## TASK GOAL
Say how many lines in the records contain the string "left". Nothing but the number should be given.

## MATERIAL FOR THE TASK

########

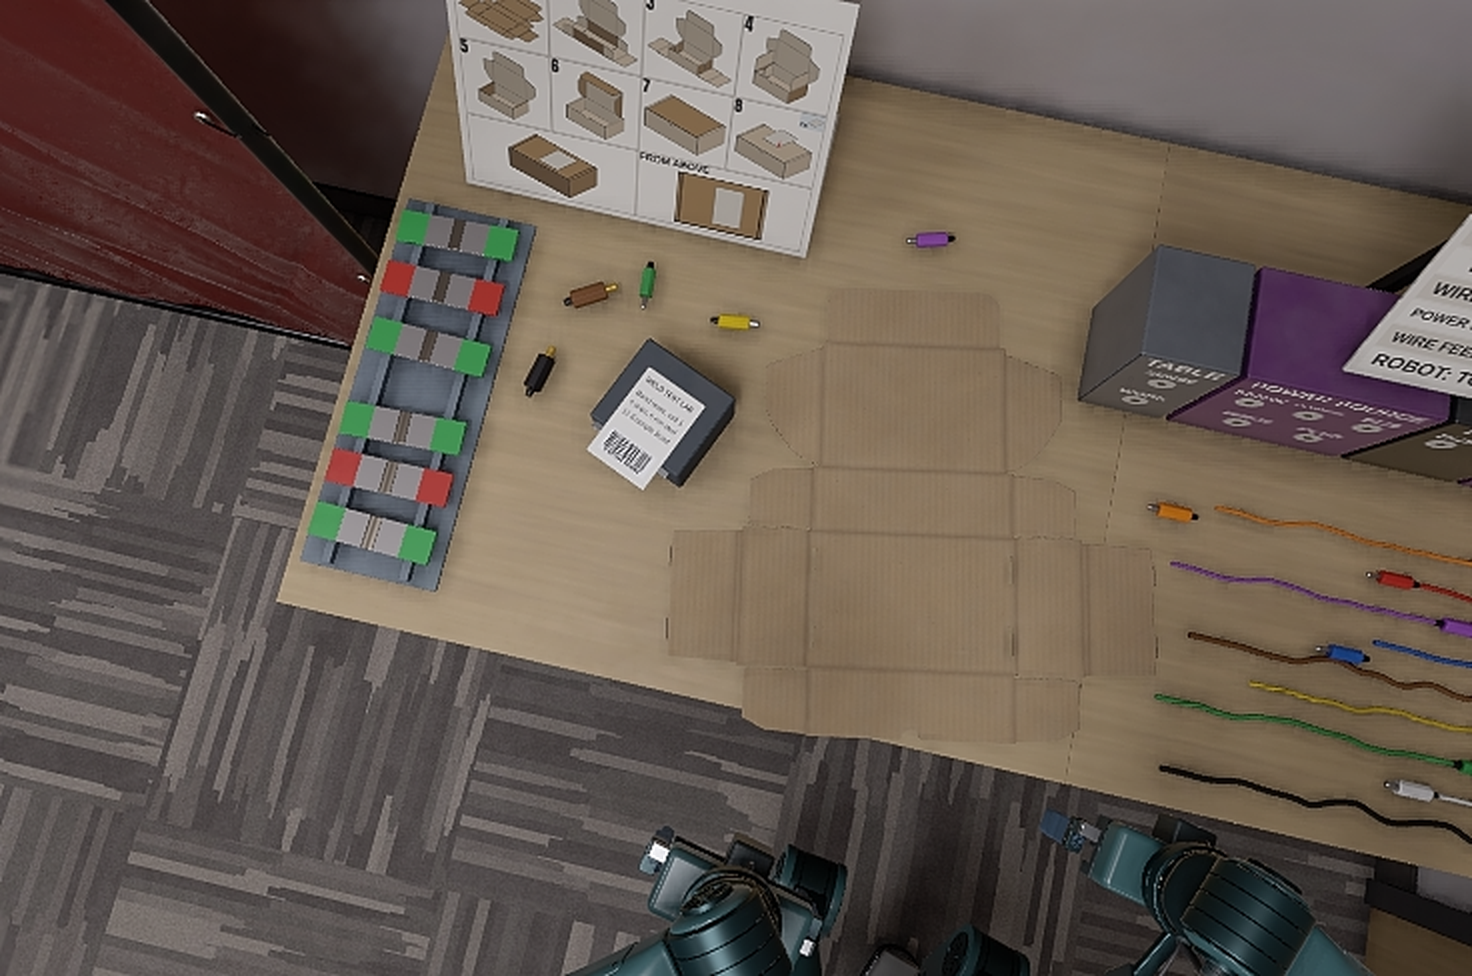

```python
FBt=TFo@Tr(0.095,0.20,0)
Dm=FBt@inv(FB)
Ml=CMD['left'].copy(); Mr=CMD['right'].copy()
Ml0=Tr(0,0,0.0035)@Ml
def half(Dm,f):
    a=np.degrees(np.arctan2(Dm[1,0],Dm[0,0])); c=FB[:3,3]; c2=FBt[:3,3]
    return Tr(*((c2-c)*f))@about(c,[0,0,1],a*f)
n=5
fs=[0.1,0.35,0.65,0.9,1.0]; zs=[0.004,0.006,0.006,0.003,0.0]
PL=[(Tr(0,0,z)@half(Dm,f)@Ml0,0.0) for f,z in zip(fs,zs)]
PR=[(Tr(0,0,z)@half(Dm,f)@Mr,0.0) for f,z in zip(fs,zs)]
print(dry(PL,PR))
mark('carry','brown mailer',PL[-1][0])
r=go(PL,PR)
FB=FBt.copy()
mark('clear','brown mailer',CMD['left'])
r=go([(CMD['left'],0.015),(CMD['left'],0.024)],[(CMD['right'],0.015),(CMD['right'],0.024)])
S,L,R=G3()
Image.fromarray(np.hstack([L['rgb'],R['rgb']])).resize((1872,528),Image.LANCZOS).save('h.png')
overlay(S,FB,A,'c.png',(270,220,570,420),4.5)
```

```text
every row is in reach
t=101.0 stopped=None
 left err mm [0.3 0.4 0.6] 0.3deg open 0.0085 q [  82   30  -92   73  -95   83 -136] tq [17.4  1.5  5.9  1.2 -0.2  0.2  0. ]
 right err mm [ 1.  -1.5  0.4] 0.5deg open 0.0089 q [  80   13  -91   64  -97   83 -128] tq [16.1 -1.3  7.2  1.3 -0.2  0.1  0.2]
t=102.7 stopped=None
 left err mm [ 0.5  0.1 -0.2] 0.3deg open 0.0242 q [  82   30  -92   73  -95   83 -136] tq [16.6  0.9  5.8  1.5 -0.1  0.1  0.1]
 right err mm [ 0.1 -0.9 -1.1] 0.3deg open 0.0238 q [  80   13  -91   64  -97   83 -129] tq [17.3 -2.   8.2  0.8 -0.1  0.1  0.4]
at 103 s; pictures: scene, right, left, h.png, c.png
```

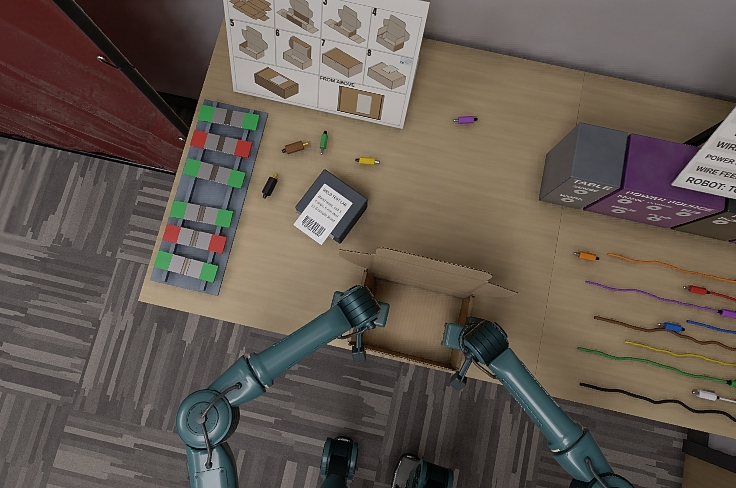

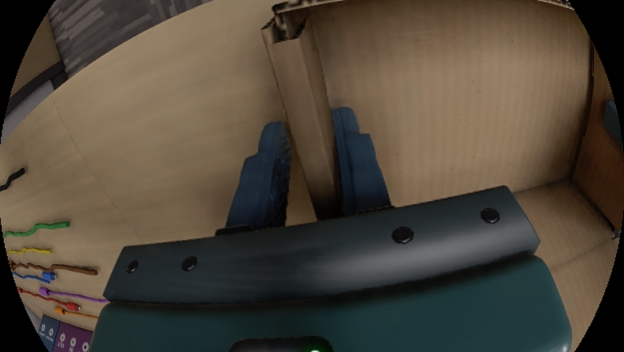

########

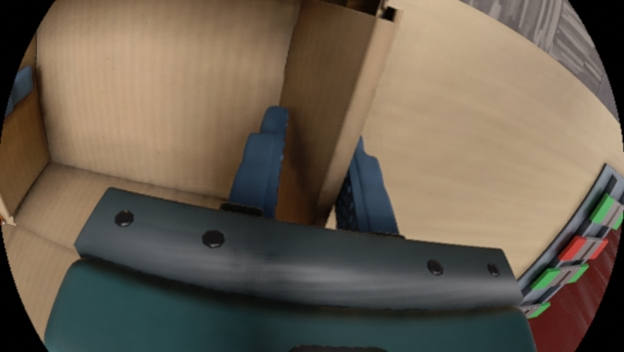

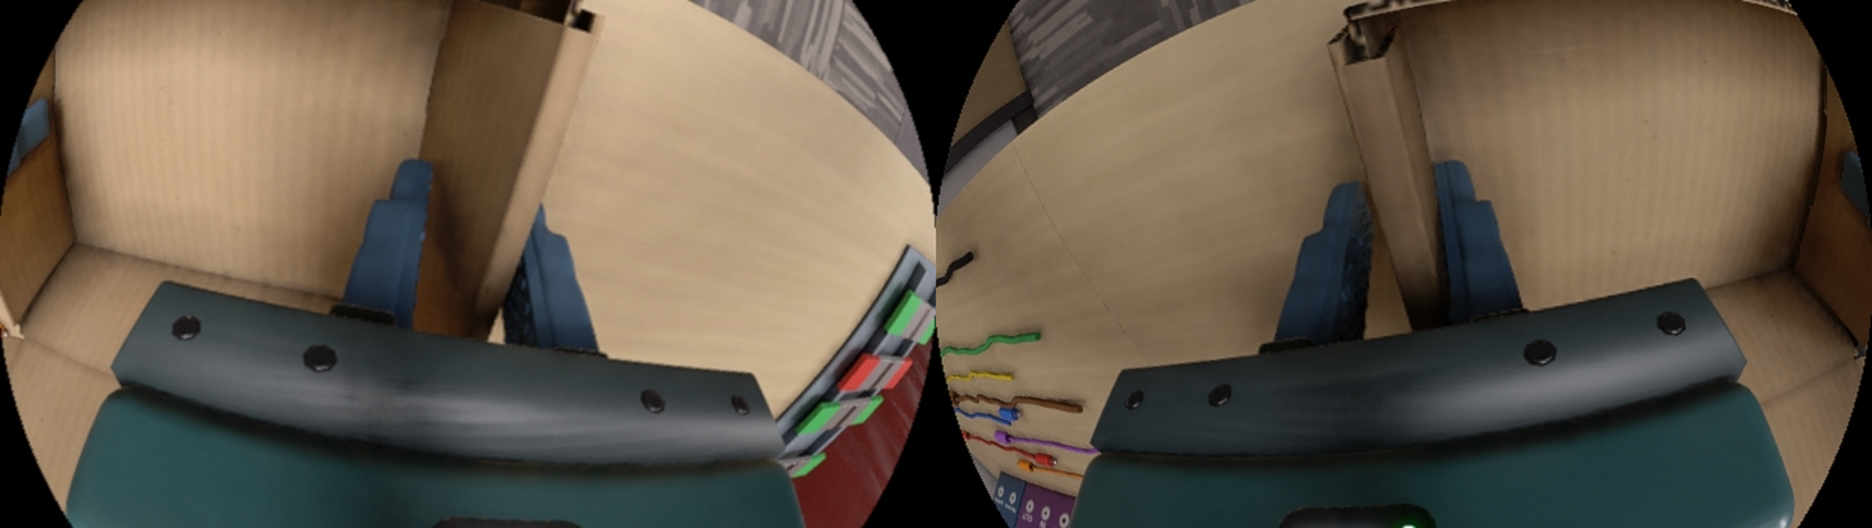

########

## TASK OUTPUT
6